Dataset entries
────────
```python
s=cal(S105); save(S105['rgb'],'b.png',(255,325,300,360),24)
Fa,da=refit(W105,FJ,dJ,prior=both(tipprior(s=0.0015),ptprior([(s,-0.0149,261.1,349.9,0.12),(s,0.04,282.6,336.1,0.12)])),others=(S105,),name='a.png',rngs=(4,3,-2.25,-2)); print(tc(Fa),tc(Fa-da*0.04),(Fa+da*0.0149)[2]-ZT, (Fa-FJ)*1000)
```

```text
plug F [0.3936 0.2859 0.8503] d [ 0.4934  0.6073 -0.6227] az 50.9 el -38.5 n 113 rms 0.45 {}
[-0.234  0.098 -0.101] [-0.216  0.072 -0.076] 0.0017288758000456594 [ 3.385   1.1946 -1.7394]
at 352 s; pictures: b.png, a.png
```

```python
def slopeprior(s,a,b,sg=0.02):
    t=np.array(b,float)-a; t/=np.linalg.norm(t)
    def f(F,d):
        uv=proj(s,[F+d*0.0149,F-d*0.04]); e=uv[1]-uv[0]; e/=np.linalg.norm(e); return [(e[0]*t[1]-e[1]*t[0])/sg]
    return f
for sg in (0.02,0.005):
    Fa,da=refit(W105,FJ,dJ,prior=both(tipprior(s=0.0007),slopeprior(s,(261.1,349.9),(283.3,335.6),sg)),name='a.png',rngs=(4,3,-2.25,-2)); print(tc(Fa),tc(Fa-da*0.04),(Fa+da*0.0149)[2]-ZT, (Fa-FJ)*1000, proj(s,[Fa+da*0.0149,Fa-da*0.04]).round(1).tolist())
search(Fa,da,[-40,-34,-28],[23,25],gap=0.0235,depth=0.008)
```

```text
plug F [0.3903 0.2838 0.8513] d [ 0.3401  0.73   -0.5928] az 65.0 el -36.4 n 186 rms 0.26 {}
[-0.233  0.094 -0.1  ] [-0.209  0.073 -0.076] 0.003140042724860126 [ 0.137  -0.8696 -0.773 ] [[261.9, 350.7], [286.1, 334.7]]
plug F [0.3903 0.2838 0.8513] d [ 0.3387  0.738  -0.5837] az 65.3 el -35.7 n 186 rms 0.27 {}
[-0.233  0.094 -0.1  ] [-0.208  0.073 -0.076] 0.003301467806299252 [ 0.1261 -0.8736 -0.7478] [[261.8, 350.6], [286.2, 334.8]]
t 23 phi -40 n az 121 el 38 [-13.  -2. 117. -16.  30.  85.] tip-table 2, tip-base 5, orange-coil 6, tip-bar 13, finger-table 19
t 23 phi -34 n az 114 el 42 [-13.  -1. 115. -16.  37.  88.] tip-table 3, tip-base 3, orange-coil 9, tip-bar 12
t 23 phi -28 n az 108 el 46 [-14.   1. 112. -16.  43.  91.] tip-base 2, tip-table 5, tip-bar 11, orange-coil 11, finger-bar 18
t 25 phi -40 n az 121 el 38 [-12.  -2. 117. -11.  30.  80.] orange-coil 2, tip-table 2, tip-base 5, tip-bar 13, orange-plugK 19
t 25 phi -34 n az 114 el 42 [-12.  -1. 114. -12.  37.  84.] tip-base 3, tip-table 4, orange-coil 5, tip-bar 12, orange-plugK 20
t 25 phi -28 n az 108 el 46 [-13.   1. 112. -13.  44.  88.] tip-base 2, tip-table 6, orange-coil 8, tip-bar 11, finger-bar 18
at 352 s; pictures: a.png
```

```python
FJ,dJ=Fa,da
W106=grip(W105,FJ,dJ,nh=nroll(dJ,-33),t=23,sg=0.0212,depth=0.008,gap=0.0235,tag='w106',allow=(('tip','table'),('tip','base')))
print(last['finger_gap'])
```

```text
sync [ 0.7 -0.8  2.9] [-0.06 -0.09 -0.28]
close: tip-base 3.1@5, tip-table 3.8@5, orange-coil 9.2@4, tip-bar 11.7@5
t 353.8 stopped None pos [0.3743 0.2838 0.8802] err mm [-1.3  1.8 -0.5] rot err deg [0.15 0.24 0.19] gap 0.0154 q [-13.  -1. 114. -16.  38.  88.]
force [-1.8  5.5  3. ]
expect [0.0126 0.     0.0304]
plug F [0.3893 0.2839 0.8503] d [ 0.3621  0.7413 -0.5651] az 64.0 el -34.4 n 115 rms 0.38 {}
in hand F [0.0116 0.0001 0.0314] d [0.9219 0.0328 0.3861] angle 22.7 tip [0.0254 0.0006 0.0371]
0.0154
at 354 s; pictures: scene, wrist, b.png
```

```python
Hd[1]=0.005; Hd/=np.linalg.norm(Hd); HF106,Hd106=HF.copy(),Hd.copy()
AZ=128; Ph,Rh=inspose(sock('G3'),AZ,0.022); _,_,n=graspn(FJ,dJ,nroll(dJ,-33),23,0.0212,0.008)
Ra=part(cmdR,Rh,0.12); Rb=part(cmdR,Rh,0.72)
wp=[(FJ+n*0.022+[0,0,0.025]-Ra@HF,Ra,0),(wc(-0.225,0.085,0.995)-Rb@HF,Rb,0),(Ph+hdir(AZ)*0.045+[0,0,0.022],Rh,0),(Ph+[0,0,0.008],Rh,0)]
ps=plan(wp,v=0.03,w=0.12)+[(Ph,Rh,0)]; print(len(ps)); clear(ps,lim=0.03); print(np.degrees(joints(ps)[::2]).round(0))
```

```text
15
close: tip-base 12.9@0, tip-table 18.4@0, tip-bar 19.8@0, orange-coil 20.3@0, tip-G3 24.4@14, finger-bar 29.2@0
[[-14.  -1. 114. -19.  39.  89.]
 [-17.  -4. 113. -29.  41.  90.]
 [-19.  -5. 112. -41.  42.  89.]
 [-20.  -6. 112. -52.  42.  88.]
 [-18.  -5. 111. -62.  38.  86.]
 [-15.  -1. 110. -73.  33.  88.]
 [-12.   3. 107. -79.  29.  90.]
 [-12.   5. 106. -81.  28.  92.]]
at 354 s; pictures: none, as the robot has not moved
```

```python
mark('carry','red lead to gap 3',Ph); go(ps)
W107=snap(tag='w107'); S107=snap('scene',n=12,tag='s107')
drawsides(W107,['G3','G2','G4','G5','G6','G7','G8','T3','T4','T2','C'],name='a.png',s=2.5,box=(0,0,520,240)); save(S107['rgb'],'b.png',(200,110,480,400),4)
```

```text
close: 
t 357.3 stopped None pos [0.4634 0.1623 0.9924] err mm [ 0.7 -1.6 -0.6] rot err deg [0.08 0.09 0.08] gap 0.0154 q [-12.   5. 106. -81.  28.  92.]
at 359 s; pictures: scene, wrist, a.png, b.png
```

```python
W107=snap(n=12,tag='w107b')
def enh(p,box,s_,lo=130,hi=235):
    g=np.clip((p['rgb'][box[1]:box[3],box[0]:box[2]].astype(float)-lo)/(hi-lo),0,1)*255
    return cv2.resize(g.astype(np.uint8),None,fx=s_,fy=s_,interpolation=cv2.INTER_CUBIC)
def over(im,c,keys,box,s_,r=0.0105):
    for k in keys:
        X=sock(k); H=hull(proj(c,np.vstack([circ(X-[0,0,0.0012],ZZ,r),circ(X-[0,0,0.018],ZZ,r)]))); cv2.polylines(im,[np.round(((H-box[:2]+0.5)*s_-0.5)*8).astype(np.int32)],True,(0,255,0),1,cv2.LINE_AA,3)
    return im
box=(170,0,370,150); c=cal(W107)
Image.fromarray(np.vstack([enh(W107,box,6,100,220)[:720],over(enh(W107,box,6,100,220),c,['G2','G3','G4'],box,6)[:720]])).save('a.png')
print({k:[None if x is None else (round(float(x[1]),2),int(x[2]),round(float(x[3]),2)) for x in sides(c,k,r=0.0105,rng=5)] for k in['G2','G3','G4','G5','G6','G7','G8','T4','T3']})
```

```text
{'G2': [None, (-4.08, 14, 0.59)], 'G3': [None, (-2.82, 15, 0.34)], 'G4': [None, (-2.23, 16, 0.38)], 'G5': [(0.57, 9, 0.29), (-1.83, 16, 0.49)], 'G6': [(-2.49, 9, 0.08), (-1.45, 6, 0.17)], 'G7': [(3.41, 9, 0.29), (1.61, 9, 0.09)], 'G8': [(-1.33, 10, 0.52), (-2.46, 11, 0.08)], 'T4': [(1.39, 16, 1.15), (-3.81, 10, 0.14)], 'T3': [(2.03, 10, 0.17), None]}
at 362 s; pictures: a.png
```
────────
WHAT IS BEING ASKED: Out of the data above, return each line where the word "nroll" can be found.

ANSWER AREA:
W106=grip(W105,FJ,dJ,nh=nroll(dJ,-33),t=23,sg=0.0212,depth=0.008,gap=0.0235,tag='w106',allow=(('tip','table'),('tip','base')))
AZ=128; Ph,Rh=inspose(sock('G3'),AZ,0.022); _,_,n=graspn(FJ,dJ,nroll(dJ,-33),23,0.0212,0.008)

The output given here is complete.